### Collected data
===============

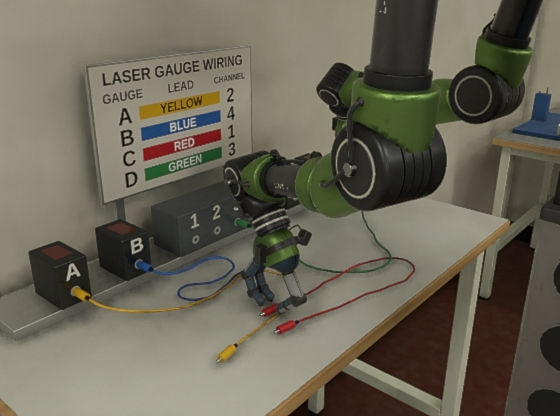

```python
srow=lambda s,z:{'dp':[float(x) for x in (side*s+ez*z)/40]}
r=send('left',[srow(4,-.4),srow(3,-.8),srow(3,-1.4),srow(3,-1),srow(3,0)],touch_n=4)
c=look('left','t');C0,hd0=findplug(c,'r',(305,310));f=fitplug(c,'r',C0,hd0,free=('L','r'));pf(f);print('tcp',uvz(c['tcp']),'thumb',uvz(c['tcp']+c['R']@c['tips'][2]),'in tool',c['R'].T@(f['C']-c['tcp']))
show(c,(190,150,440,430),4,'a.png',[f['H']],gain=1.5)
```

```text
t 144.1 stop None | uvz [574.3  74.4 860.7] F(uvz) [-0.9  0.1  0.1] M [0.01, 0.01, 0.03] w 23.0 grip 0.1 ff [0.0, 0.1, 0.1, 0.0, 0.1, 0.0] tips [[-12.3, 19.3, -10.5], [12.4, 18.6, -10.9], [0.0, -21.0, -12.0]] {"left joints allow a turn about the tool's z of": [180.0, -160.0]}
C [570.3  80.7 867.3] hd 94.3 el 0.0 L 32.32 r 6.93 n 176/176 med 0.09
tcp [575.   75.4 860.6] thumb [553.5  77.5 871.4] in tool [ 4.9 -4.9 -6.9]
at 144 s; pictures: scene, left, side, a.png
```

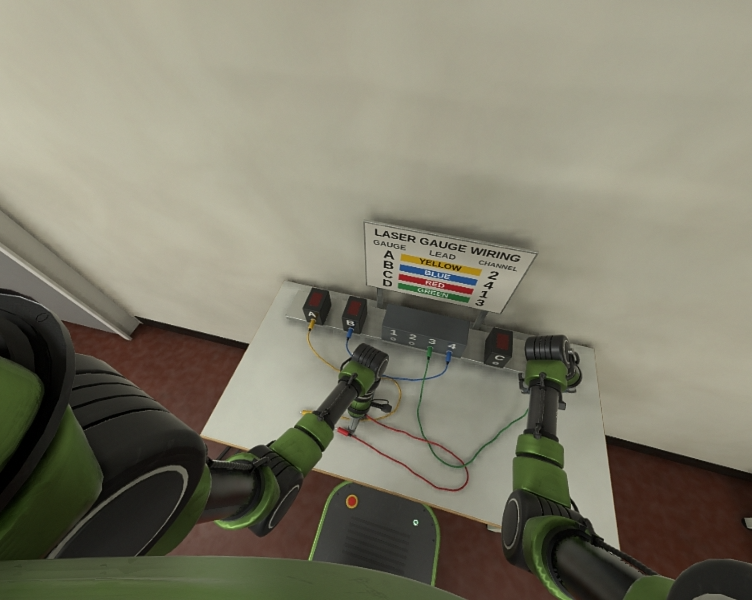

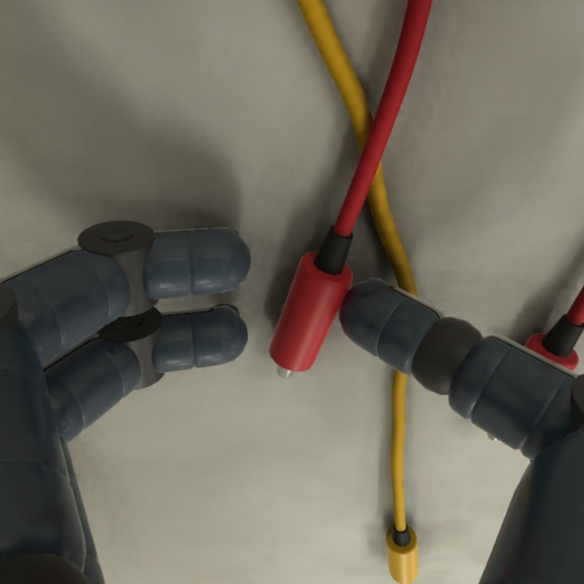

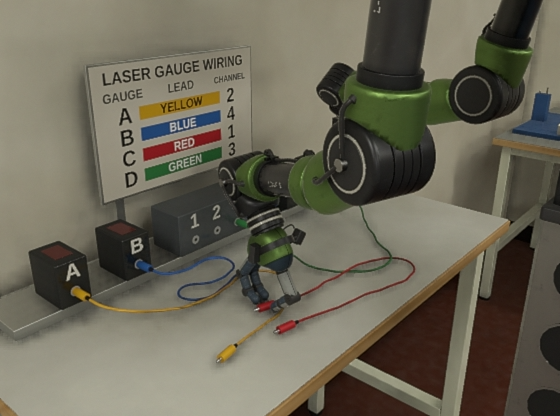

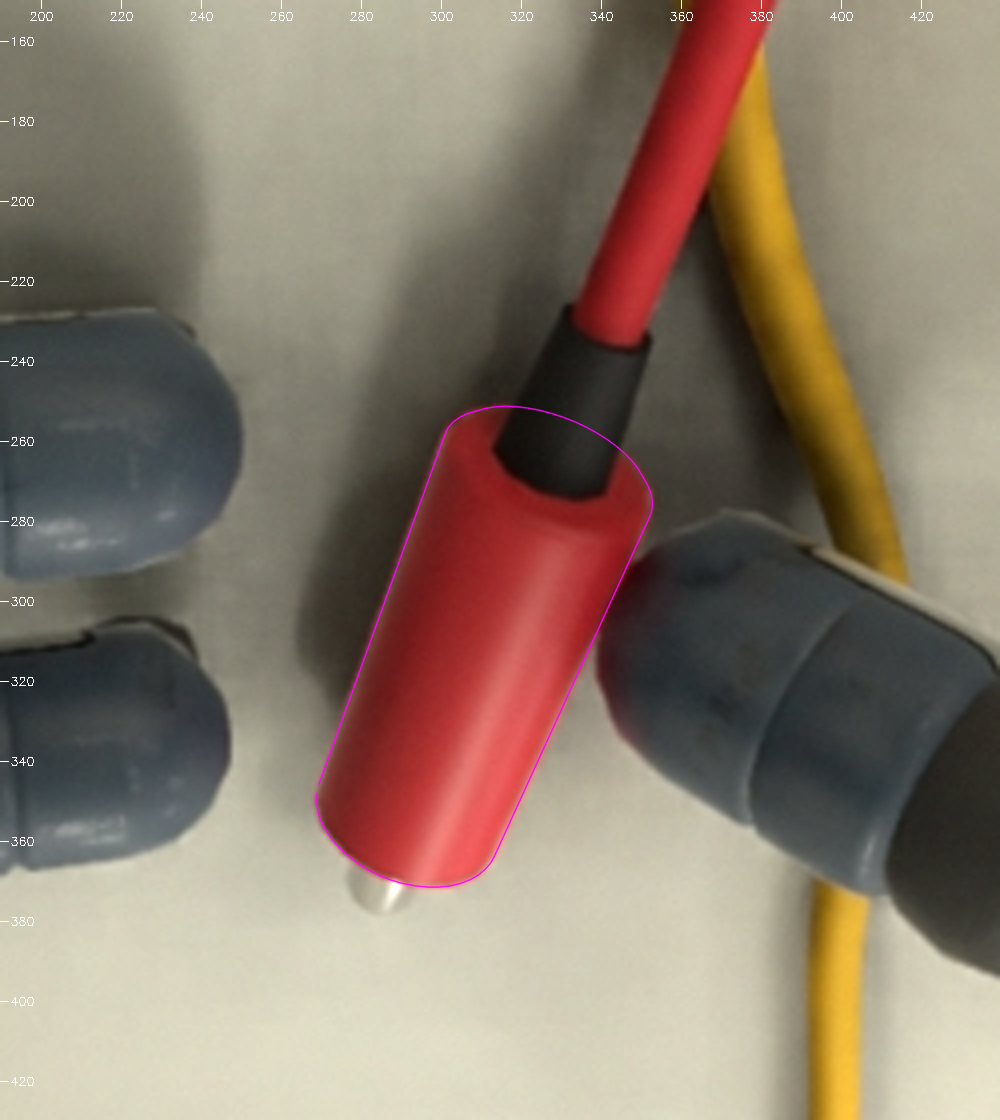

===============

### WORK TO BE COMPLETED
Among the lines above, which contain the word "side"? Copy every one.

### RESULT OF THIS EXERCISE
srow=lambda s,z:{'dp':[float(x) for x in (side*s+ez*z)/40]}
at 144 s; pictures: scene, left, side, a.png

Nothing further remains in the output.